Although no one will discuss salaries in the CPTs, merit pay for assistants has been talked about frequently. Reaction to this is mixed, with most disliking the idea. The case for merit pay in some ways cuts against the team concept. Merit pay to individuals tempts them to place personal goals ahead of team goals. Or, an individual who craves merit recognition may manipulate the agenda of the team in order to come out on top. The majority of each staff member’s work is not done in Critical Process Teams, so merit will always be accumulated primarily in service groups. This will tend to retard the development of teams, as self-interested workers spend more time and energy on projects that will pay off.

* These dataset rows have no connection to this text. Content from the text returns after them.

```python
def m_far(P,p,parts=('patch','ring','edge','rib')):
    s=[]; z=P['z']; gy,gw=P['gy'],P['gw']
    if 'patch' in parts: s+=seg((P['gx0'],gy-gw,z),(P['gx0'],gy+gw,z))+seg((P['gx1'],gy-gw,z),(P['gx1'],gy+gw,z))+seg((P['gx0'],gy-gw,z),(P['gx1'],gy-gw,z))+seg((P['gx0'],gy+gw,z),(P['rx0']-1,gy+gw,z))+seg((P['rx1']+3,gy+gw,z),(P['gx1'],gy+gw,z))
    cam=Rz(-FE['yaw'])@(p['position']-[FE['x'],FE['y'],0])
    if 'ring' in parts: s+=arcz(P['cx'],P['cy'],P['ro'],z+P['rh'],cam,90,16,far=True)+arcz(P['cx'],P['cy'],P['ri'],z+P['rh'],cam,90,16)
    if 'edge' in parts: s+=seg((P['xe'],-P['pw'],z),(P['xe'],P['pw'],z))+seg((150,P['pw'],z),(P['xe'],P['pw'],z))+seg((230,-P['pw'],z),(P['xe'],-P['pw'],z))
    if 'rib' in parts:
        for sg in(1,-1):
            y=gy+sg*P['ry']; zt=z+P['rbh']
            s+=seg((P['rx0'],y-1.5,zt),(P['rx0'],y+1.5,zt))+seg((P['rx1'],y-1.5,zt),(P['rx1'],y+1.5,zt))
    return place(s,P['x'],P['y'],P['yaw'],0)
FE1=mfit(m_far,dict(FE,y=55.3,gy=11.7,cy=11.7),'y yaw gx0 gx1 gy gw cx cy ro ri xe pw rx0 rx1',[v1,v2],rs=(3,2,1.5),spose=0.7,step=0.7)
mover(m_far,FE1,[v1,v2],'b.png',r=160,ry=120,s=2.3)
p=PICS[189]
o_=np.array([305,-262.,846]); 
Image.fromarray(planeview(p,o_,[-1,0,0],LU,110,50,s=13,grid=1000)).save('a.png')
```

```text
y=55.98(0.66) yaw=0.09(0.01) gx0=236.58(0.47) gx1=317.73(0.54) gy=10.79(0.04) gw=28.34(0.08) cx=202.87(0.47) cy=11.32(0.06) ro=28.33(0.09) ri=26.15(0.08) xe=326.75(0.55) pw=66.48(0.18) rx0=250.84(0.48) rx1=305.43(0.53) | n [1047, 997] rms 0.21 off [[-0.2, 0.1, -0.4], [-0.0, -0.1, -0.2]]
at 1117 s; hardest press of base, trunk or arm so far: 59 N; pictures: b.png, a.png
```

On the other hand, merit pay is proposed to remedy a problem with teams already mentioned—the problem of non-volunteering. Some team members are taking a free ride. When the tasks are distributed in a team, the same people seem to step up and accept extra work. And some people never seem to volunteer. Eventually the volunteers become bitter. Merit pay—or withholding of merit pay—is one of the ideas often brought forth in discussions of this matter. Implementation of merit pay on the team level would require CPT leaders to evaluate team members, or some kind of peer review process would be undertaken. Most of the time people on the team do not include an individual’s day to day supervisor or fellow workers back at the service group.

Greater reliance on Critical Process Teams will result in more stress for staff who are also members of service groups that are short of workers to take care of primary duties. When this happens, staff must choose whether to neglect CPTs, service groups, or neither. As the non-volunteering problem increases, and the few with a superior work ethic carry on heroically to get the work done, it will seem to make sense to provide merit pay and other status rewards to these heroes. But it is unlikely that non-volunteers will be induced by such measures to share a fuller portion of the burden. The prevailing work culture has taught most assistants not to think in terms of more money for extra work. Moreover, the closer supervision that would be necessary to impose a workable system of evaluation/rewards/consequences/merit pay would directly oppose the culture of flexibility and autonomy that many assistants now enjoy and that the team environment encourages when implemented in service groups.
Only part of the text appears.